Entering the house, Chaz experienced a wave of-what was it?- not remorse, but more of a carnal longing. The place smelled lightly of Joey's favorite perfume, a scent that never failed to arouse him. It was much more subtle than the fruity slop that Ricca wore, Chaz thought. Maybe I can talk her into switching brands.

He listened to a score of choked-up phone messages from friends of Joey who'd read about her disappearance in the paper. Chaz pondered his good fortune to have wed a woman with practically no family, extended or otherwise, to make a fuss. Chaz had never even met his wife's only brother, and he wondered if the news of Joey's death would dislodge the reclusive Corbett Wheeler from his beloved New Zealand.
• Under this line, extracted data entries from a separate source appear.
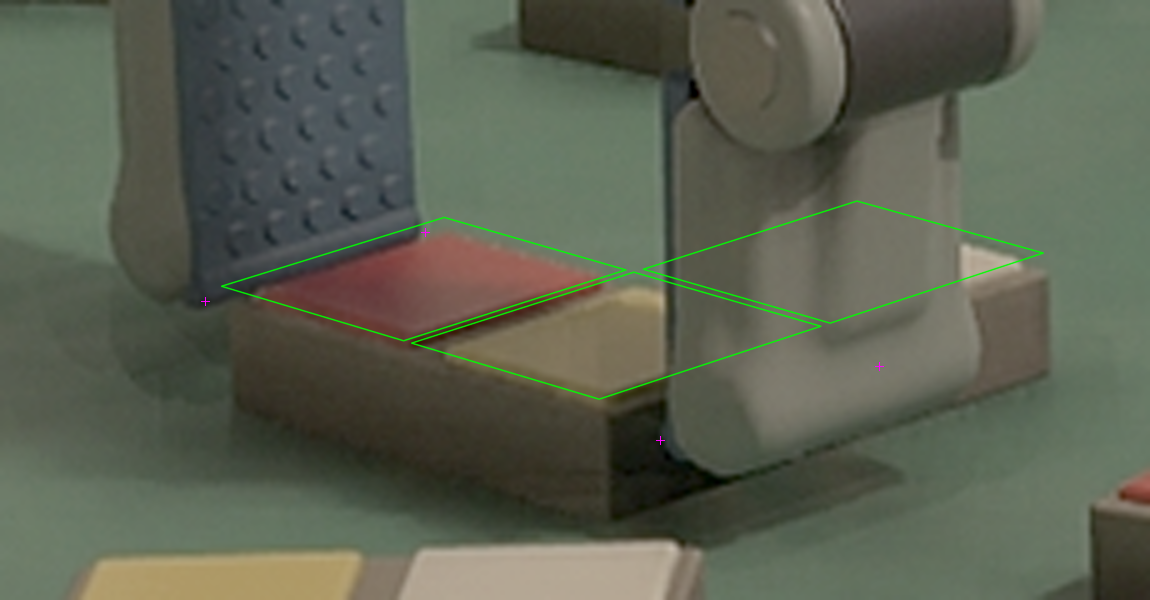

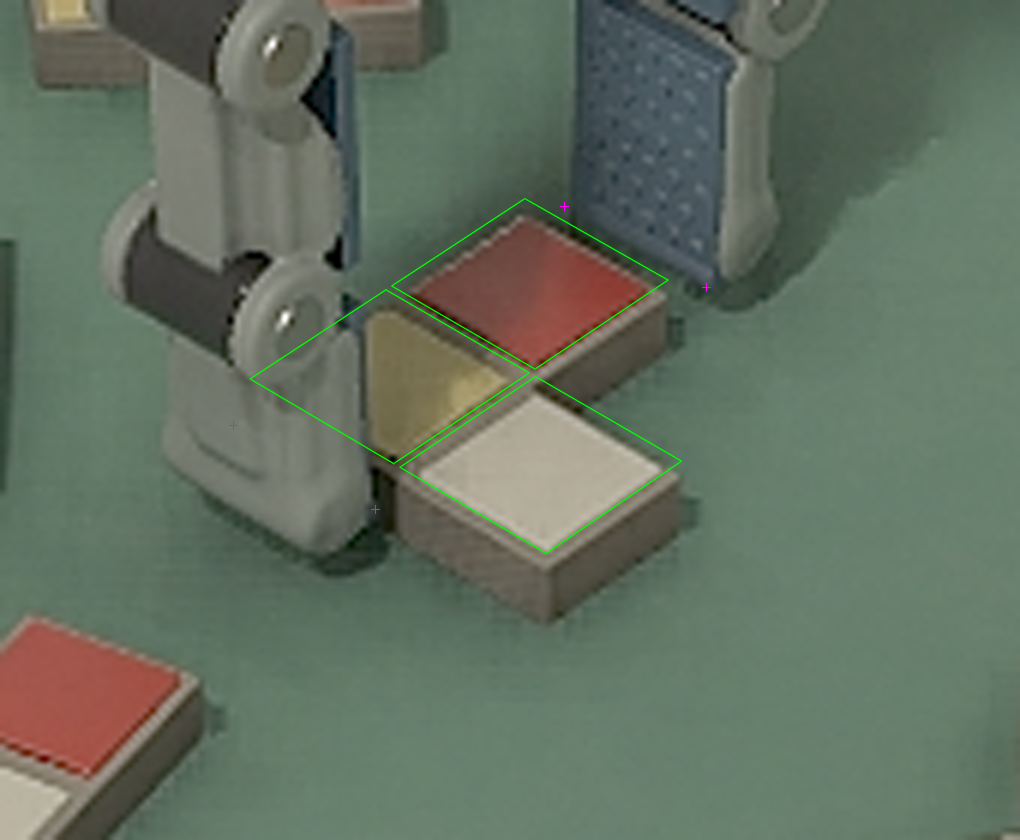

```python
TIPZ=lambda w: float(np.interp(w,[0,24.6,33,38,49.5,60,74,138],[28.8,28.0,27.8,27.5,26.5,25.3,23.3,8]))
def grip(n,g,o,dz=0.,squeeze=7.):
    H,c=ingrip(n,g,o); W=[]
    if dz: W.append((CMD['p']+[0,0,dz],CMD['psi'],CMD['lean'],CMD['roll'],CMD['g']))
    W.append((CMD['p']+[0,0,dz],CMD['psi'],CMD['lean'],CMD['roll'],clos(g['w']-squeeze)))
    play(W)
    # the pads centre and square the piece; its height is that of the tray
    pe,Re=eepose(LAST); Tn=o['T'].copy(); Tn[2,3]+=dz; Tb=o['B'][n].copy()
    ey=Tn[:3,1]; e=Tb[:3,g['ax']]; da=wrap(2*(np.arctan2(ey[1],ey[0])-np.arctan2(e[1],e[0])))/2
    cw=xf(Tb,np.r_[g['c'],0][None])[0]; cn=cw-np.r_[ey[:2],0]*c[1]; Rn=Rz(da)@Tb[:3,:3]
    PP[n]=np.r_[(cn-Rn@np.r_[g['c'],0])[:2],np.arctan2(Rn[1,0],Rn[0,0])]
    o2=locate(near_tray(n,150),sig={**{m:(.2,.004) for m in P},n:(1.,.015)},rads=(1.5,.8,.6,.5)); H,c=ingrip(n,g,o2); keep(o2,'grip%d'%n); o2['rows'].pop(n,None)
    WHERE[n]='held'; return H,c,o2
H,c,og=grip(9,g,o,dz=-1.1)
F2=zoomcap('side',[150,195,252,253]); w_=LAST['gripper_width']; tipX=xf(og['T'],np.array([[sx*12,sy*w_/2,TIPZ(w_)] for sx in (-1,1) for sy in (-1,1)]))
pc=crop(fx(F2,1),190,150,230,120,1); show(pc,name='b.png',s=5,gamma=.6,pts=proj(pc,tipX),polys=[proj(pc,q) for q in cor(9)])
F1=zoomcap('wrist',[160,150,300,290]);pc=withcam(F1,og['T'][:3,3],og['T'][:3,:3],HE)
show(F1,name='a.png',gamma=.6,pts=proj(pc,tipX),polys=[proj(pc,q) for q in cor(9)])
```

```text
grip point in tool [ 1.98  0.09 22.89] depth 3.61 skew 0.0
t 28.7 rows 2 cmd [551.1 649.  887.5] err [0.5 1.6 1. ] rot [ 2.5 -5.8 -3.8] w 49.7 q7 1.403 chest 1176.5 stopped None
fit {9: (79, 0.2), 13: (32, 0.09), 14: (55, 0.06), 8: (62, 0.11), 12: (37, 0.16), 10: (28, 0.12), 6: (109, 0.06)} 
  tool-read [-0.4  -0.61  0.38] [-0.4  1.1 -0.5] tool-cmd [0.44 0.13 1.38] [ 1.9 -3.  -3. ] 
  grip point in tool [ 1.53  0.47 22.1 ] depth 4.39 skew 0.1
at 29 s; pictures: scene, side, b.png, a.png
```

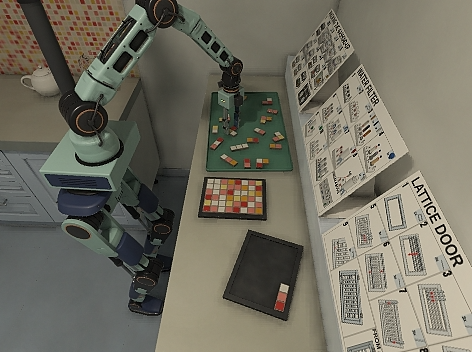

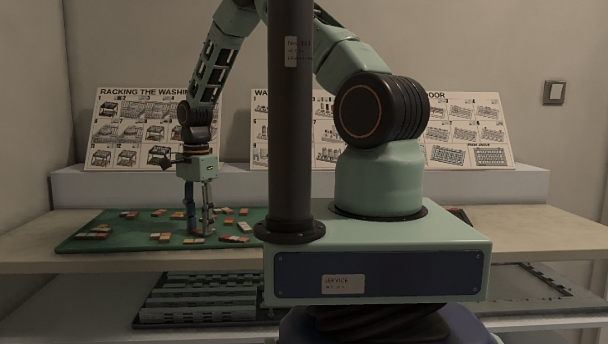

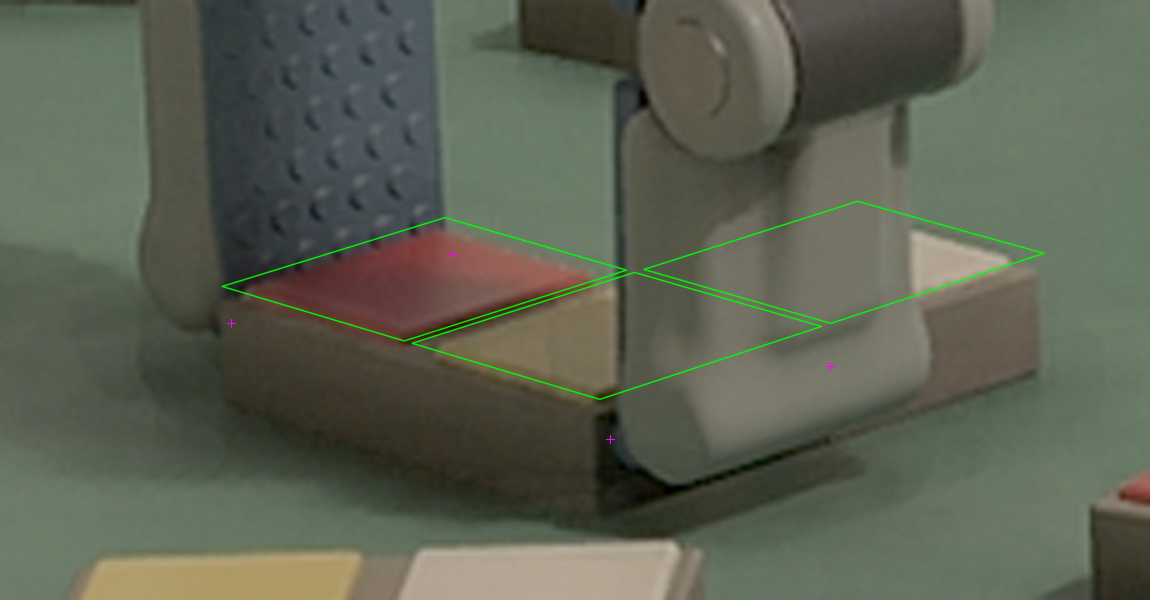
At first the sight of Joey's clothes in the closet unsettled Chaz. He felt better after sweeping the hangers clean, and better still after expunging the bathroom of all her soaps, creams, scrubs, moisturizers, exfoliants, lotions and conditioners. Methodically he went around gathering his wife's belongings and piling them on their king-sized bed. He took everything except one intriguing lace bra and a pair of panties, which looked as if they might fit Ricca if she dropped a few pounds. Also exempt from removal was Joey's jewelry, worth at least ten or twelve grand.

Chaz had no containers large enough to hold all his wife's stuff, so he drove to the delivery bay of a nearby BrandsMart and scored some jumbo cardboard boxes. Upon returning, he saw a gray Ford sedan in his driveway, and Karl Rolvaag waiting on the front step.

To avoid the appearance of embracing widowhood, another murderous spouse might have left the boxes in his car, out of the jaded detective's sight. Chaz, however, was resolved not to let himself be intimidated or thrown off course.

"Whatcha got there?" Rolvaag asked. "Is that one of those new Humvees?"

Wordlessly, Chaz unlocked the front door and backed inside with the boxes. He went directly to the bedroom, the sallow cop following at a courteous distance.

"I can't stand to see all her things here. It's just too damn painful," Chaz said. He began tossing Joey's dresses and blouses into a box that had once held a forty-inch Sanyo. "Everywhere I turn, there she is," he went on somberly. "I can't even bring myself to unpack her suitcase from the cruise."

Rolvaag looked on thoughtfully. "Everyone reacts different to a shock like this. Some people, they won't touch anything in the house. They leave every single item exactly as it was before, and I mean everything-linens, dirty laundry. You'd be amazed. Won't even throw out their loved one's toothbrush-they keep it standing in a cup by the sink. Sometimes for years this goes on."

Chaz continued to fill the box. "Not me. All these things to remind me, I'd be too depressed to get out of bed."

"What're you going to do with all of it?"

"I haven't decided. Give it to charity maybe."

The detective reached in and picked up a tortoiseshell hairbrush. "May I take this?"

"Be my guest," Chaz said automatically. Then, after a moment's thought: "Can I ask what for?"

"Just in case."

"Yeah?"

"In case something turns up later," Rolvaag said, "a body part or whatever. I don't mean to be graphic, Mr. Perrone, but it occasionally happens."

"Oh, I see. You want a sample of Joey's DNA."